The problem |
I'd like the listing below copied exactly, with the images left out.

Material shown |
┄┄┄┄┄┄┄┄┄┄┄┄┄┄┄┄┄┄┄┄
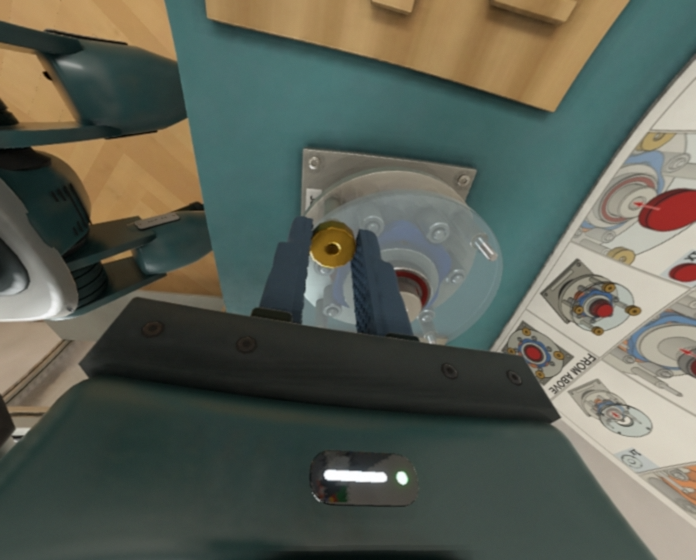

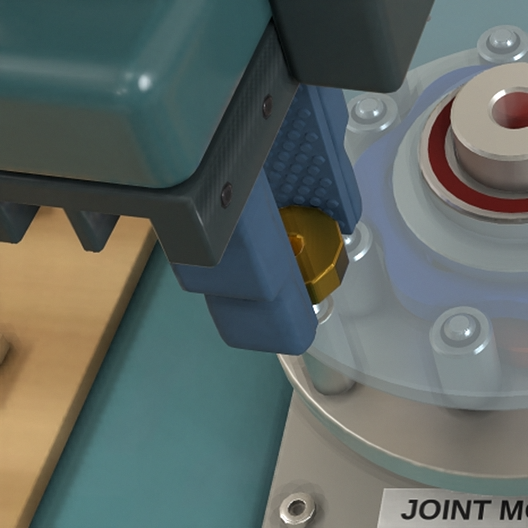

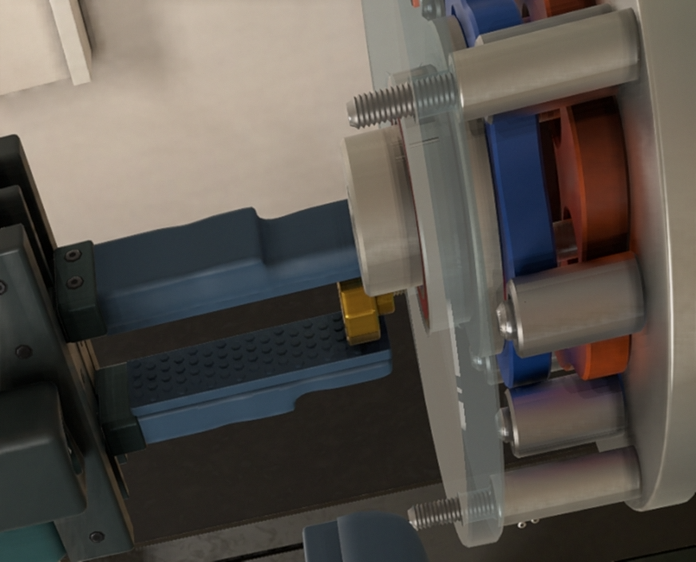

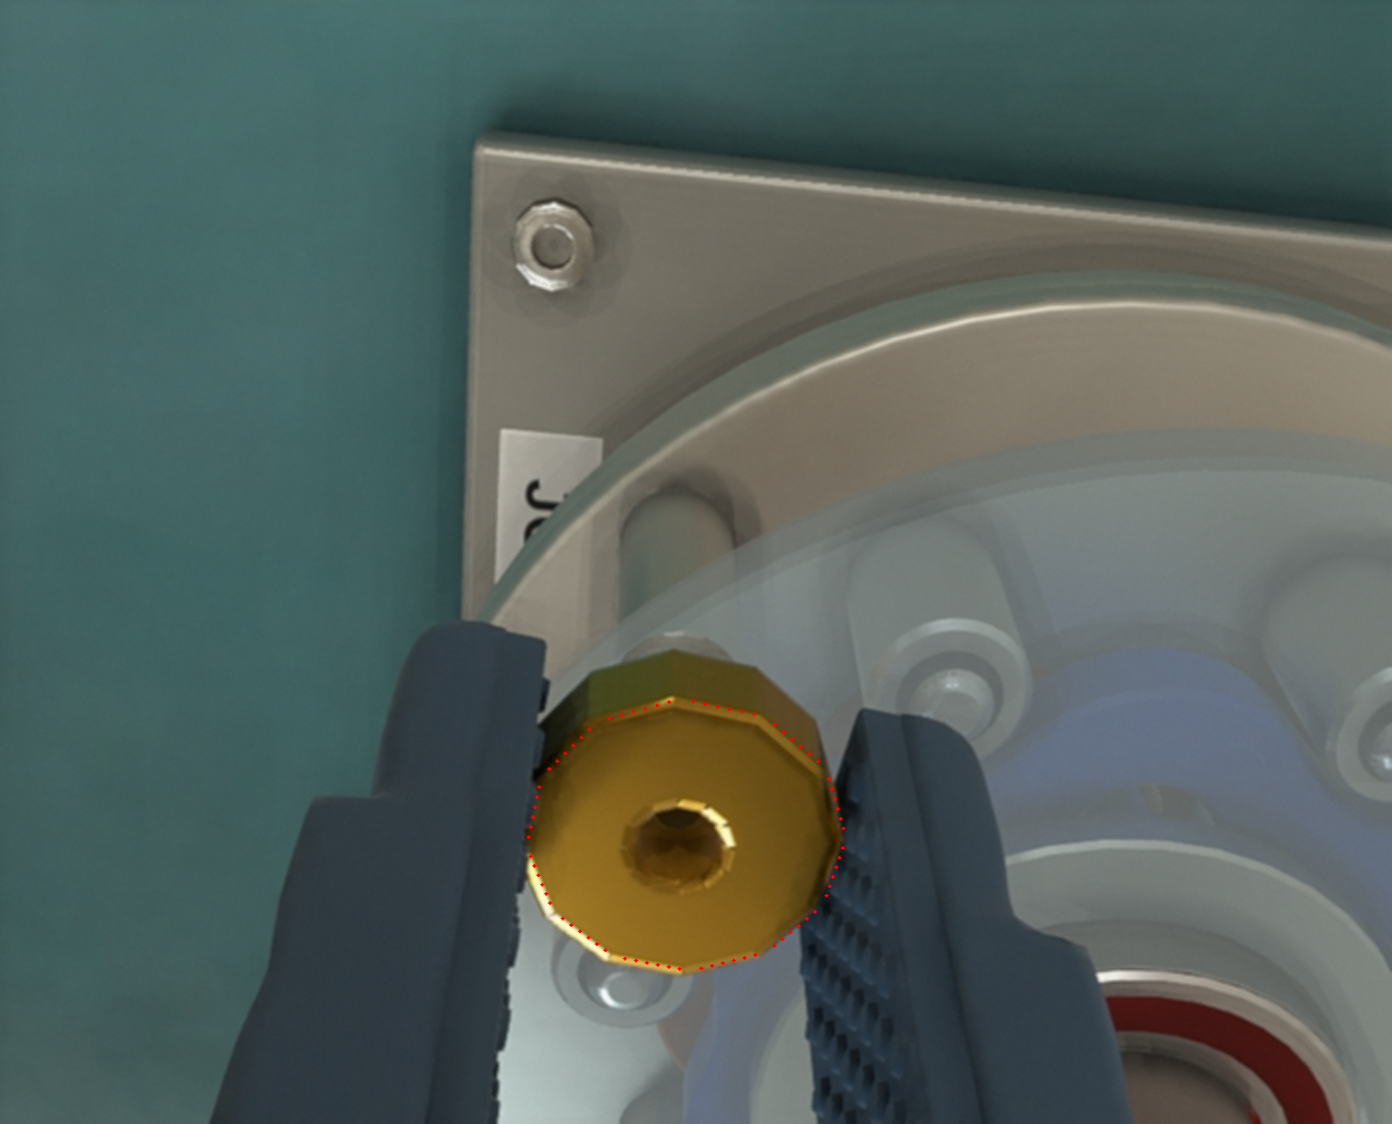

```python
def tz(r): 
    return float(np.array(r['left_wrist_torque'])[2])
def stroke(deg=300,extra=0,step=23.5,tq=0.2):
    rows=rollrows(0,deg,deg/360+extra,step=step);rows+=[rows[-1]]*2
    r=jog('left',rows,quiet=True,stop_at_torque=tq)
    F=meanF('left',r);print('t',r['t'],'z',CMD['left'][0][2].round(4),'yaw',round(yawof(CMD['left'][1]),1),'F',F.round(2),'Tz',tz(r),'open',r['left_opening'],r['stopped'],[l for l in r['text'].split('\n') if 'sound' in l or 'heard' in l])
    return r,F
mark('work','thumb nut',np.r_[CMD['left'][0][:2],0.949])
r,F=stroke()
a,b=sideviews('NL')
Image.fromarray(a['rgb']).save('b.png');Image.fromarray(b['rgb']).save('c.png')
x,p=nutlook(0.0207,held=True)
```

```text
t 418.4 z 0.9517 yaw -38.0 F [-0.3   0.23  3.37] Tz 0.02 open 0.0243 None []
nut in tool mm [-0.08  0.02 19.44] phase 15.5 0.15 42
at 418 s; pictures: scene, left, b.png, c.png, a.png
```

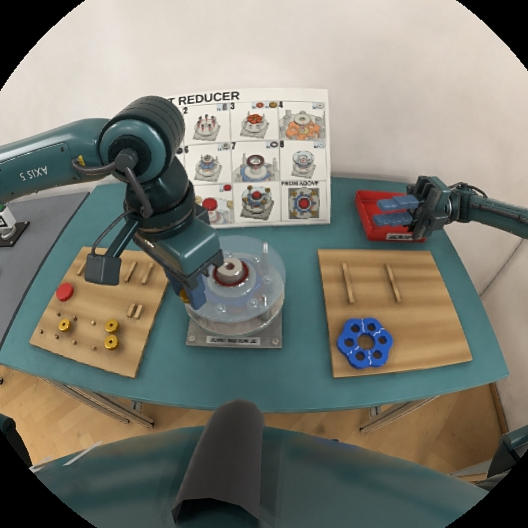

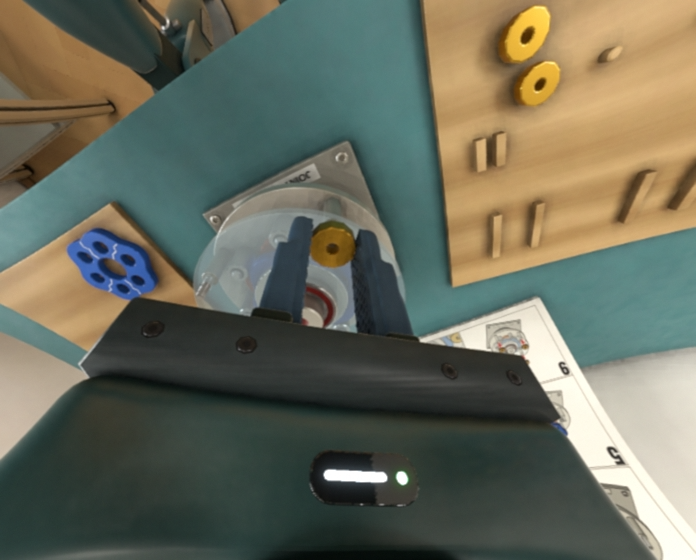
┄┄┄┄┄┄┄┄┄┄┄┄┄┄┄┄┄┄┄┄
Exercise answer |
```python
def tz(r): 
    return float(np.array(r['left_wrist_torque'])[2])
def stroke(deg=300,extra=0,step=23.5,tq=0.2):
    rows=rollrows(0,deg,deg/360+extra,step=step);rows+=[rows[-1]]*2
    r=jog('left',rows,quiet=True,stop_at_torque=tq)
    F=meanF('left',r);print('t',r['t'],'z',CMD['left'][0][2].round(4),'yaw',round(yawof(CMD['left'][1]),1),'F',F.round(2),'Tz',tz(r),'open',r['left_opening'],r['stopped'],[l for l in r['text'].split('\n') if 'sound' in l or 'heard' in l])
    return r,F
mark('work','thumb nut',np.r_[CMD['left'][0][:2],0.949])
r,F=stroke()
a,b=sideviews('NL')
Image.fromarray(a['rgb']).save('b.png');Image.fromarray(b['rgb']).save('c.png')
x,p=nutlook(0.0207,held=True)
```

```text
t 418.4 z 0.9517 yaw -38.0 F [-0.3   0.23  3.37] Tz 0.02 open 0.0243 None []
nut in tool mm [-0.08  0.02 19.44] phase 15.5 0.15 42
at 418 s; pictures: scene, left, b.png, c.png, a.png
```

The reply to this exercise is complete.